No Seridó, onde a herança da cozinha portuguesa é gritante, a farinha de mandioca é responsável pelas possibilidades de releitura dos doces e quitutes, como é o caso da espécie (doce escuro de gergelim, farinha, mel de rapadura e castanha de caju). É também recheio do doce seco, essa joia delicada feita por pouquíssimas doceiras da região.

Já aqui em Natal, Djalma Maranhão não brincava carnaval sem o Cauim de Sr Raimundo do Areal. Essa bebida no mínimo exótica que causou pânico em alguns forasteiros que por aqui andaram, ao saber que a fermentação doce e aveludada do sumo da mandioca era catalisada pela saliva das cunhãs (idosas da aldeia).

Para mim, adepto que sou, é um desafio elencar alguma preparação preferida, mas confesso que nos últimos dias tenho namorado com a nossa farofa d’agua de forma mais caliente. Marcos me ensinou esses dias que para meio quilo de farinha branca se adiciona 200 ml de agua quente, 100 ml de manteiga da terra e sal, junta-se cebolas roxas “suadas” e anteriormente reservadas e coentro picado. Rápida, forte e saborosa.

Para concluir, retiro da cartola de Câmara Cascudo a lenda da origem da mandioca, pois não creio ter algo mais belo em relação a ela e que tenha sido sintetizado em palavras:

Numa tribo indígena a filha do Tuxaua deu à luz a uma menina branca como leite. O Chefe quis matar a filha, mas um moço branco lhe apareceu em sonho e lhe disse que a mãe da criança não era culpada.
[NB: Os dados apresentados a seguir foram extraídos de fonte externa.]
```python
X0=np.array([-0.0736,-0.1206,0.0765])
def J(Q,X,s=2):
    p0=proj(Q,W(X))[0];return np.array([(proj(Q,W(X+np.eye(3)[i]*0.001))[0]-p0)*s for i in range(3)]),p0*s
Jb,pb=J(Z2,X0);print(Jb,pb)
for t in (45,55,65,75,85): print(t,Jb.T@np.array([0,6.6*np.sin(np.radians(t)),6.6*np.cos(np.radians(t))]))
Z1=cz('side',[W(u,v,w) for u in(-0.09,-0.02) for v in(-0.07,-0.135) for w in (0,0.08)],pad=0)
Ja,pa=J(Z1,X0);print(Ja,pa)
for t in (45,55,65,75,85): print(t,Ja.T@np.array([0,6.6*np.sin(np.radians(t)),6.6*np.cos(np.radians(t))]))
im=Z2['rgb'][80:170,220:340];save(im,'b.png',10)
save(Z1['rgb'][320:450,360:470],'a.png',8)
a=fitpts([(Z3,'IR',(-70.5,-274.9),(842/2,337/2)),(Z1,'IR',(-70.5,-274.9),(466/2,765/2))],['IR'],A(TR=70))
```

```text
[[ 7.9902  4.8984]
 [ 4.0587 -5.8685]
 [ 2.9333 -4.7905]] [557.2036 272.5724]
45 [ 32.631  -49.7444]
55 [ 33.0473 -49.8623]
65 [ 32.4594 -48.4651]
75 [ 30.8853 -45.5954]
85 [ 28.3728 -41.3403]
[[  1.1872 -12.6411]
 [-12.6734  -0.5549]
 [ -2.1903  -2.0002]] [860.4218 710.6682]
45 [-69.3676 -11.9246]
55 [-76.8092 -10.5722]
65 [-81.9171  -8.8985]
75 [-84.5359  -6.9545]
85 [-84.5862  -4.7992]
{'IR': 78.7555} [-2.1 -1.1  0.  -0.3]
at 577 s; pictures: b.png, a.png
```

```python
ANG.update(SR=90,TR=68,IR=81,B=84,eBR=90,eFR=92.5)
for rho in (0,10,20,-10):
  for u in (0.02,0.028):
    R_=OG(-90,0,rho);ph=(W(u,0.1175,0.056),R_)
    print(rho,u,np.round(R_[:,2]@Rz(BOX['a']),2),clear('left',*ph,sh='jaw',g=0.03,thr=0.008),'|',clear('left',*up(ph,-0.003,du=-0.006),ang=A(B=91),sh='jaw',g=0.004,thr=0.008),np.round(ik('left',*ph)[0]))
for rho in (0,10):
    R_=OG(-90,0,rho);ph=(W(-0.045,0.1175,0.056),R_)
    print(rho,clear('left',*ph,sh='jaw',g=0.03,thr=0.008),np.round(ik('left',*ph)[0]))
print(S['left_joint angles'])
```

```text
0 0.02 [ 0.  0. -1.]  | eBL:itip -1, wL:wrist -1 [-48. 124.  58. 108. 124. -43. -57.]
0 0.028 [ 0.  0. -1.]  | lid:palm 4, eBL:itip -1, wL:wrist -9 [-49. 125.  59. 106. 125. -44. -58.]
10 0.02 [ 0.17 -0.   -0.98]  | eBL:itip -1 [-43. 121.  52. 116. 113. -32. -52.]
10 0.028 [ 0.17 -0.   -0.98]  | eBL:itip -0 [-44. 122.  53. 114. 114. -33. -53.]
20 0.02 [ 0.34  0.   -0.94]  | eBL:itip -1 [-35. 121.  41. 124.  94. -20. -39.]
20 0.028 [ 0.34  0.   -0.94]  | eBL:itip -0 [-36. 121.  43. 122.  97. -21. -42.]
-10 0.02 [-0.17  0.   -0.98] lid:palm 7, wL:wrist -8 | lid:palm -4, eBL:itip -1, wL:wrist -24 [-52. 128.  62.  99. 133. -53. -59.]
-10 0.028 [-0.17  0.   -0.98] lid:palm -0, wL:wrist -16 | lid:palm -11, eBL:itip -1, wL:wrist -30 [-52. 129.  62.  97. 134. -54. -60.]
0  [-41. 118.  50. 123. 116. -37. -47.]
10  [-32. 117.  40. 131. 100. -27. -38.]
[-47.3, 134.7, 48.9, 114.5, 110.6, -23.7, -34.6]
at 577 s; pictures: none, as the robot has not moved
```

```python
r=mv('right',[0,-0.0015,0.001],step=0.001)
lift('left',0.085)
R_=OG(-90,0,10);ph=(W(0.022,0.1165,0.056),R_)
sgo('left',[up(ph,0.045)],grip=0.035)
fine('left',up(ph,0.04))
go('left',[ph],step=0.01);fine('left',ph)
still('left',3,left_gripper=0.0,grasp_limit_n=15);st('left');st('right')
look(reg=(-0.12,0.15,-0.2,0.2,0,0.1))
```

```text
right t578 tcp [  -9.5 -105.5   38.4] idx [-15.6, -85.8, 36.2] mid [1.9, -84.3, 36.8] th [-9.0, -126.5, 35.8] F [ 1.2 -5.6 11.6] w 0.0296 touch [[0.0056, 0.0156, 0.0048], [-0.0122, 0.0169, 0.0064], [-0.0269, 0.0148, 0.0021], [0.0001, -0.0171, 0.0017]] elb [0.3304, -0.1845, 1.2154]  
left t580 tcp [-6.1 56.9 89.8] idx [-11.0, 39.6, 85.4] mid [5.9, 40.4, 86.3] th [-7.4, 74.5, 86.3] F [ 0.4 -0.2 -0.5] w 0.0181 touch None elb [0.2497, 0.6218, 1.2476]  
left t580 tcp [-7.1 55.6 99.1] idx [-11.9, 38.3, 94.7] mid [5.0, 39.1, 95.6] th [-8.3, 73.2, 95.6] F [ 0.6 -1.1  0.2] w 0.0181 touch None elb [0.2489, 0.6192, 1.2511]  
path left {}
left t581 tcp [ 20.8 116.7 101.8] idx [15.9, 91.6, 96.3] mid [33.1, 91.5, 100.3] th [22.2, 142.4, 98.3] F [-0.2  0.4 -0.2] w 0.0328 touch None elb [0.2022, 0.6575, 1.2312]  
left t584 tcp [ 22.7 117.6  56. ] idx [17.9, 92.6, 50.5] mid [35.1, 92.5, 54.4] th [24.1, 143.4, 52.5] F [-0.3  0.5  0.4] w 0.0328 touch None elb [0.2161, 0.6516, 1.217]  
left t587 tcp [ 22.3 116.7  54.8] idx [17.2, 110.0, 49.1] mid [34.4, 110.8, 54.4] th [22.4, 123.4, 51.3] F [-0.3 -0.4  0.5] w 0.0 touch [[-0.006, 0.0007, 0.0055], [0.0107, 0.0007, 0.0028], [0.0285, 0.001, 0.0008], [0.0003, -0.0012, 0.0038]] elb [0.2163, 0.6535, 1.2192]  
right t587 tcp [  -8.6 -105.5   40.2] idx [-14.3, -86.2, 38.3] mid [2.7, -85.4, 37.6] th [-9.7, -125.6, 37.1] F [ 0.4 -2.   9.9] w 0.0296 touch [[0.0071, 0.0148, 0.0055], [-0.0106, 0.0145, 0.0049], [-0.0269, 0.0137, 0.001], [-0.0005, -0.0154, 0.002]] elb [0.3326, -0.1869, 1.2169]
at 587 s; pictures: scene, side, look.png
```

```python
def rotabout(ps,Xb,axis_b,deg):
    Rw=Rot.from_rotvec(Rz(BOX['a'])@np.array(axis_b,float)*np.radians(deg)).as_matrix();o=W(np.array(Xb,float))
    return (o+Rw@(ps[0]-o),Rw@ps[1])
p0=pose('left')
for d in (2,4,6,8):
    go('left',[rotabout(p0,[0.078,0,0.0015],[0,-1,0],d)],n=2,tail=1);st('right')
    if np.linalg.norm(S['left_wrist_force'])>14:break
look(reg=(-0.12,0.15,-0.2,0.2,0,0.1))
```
A criança, antes de completar um ano, morreu sem ter adoecido. O Tuxaua mandou enterrá-la na própria aldeia, e a mãe todos os dias lhe regava a sepultura, sobre a qual nascera uma planta que deu flores e frutos.

Certa vez a terra abriu-se ao pé da planta e apareceram as raízes. Os índios as colheram e viram que eram brancas como o corpo de Mani, e deram o nome de Maníoca (casa de Mani) ou corpo de Mani. E à planta deram o nome de maniva (Mandioca)”.